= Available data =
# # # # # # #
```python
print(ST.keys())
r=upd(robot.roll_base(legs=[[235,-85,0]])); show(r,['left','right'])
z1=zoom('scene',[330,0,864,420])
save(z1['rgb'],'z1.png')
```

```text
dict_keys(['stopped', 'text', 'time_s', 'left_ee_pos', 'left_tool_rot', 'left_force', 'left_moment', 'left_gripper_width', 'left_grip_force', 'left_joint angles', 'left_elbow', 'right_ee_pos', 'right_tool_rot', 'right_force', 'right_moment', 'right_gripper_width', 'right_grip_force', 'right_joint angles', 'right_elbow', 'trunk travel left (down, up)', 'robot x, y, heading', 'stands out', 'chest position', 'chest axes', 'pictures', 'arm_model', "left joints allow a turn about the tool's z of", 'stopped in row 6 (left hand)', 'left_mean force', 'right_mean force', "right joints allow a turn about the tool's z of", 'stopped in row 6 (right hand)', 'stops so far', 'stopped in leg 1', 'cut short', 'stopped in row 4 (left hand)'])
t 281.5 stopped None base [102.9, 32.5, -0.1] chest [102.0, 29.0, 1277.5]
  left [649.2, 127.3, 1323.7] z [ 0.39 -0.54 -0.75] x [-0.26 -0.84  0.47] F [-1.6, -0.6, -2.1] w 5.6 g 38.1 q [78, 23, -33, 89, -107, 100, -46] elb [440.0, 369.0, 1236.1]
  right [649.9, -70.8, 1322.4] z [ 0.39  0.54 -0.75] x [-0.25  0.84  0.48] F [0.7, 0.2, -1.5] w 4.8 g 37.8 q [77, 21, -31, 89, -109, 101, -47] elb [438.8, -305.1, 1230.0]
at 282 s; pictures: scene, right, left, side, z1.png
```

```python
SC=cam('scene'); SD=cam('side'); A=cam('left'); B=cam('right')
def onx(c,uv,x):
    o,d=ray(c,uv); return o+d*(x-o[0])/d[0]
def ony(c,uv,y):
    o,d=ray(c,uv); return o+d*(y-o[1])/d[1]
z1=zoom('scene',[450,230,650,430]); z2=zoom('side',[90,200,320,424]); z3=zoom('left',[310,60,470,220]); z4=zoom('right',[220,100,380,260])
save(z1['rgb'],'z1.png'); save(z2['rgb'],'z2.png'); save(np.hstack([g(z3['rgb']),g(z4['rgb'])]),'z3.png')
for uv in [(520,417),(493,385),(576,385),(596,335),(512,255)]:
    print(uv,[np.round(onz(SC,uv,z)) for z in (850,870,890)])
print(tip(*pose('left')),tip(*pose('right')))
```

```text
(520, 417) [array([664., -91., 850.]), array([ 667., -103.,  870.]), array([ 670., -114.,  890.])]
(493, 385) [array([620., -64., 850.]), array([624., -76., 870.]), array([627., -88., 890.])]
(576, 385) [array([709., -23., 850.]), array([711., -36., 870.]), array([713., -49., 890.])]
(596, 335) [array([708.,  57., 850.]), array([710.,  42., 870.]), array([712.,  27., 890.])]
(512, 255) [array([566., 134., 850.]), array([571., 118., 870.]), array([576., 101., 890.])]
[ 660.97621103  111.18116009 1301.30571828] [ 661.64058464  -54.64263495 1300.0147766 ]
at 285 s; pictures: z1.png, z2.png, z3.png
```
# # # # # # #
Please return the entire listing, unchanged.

```python
print(ST.keys())
r=upd(robot.roll_base(legs=[[235,-85,0]])); show(r,['left','right'])
z1=zoom('scene',[330,0,864,420])
save(z1['rgb'],'z1.png')
```

```text
dict_keys(['stopped', 'text', 'time_s', 'left_ee_pos', 'left_tool_rot', 'left_force', 'left_moment', 'left_gripper_width', 'left_grip_force', 'left_joint angles', 'left_elbow', 'right_ee_pos', 'right_tool_rot', 'right_force', 'right_moment', 'right_gripper_width', 'right_grip_force', 'right_joint angles', 'right_elbow', 'trunk travel left (down, up)', 'robot x, y, heading', 'stands out', 'chest position', 'chest axes', 'pictures', 'arm_model', "left joints allow a turn about the tool's z of", 'stopped in row 6 (left hand)', 'left_mean force', 'right_mean force', "right joints allow a turn about the tool's z of", 'stopped in row 6 (right hand)', 'stops so far', 'stopped in leg 1', 'cut short', 'stopped in row 4 (left hand)'])
t 281.5 stopped None base [102.9, 32.5, -0.1] chest [102.0, 29.0, 1277.5]
  left [649.2, 127.3, 1323.7] z [ 0.39 -0.54 -0.75] x [-0.26 -0.84  0.47] F [-1.6, -0.6, -2.1] w 5.6 g 38.1 q [78, 23, -33, 89, -107, 100, -46] elb [440.0, 369.0, 1236.1]
  right [649.9, -70.8, 1322.4] z [ 0.39  0.54 -0.75] x [-0.25  0.84  0.48] F [0.7, 0.2, -1.5] w 4.8 g 37.8 q [77, 21, -31, 89, -109, 101, -47] elb [438.8, -305.1, 1230.0]
at 282 s; pictures: scene, right, left, side, z1.png
```

```python
SC=cam('scene'); SD=cam('side'); A=cam('left'); B=cam('right')
def onx(c,uv,x):
    o,d=ray(c,uv); return o+d*(x-o[0])/d[0]
def ony(c,uv,y):
    o,d=ray(c,uv); return o+d*(y-o[1])/d[1]
z1=zoom('scene',[450,230,650,430]); z2=zoom('side',[90,200,320,424]); z3=zoom('left',[310,60,470,220]); z4=zoom('right',[220,100,380,260])
save(z1['rgb'],'z1.png'); save(z2['rgb'],'z2.png'); save(np.hstack([g(z3['rgb']),g(z4['rgb'])]),'z3.png')
for uv in [(520,417),(493,385),(576,385),(596,335),(512,255)]:
    print(uv,[np.round(onz(SC,uv,z)) for z in (850,870,890)])
print(tip(*pose('left')),tip(*pose('right')))
```

```text
(520, 417) [array([664., -91., 850.]), array([ 667., -103.,  870.]), array([ 670., -114.,  890.])]
(493, 385) [array([620., -64., 850.]), array([624., -76., 870.]), array([627., -88., 890.])]
(576, 385) [array([709., -23., 850.]), array([711., -36., 870.]), array([713., -49., 890.])]
(596, 335) [array([708.,  57., 850.]), array([710.,  42., 870.]), array([712.,  27., 890.])]
(512, 255) [array([566., 134., 850.]), array([571., 118., 870.]), array([576., 101., 890.])]
[ 660.97621103  111.18116009 1301.30571828] [ 661.64058464  -54.64263495 1300.0147766 ]
at 285 s; pictures: z1.png, z2.png, z3.png
```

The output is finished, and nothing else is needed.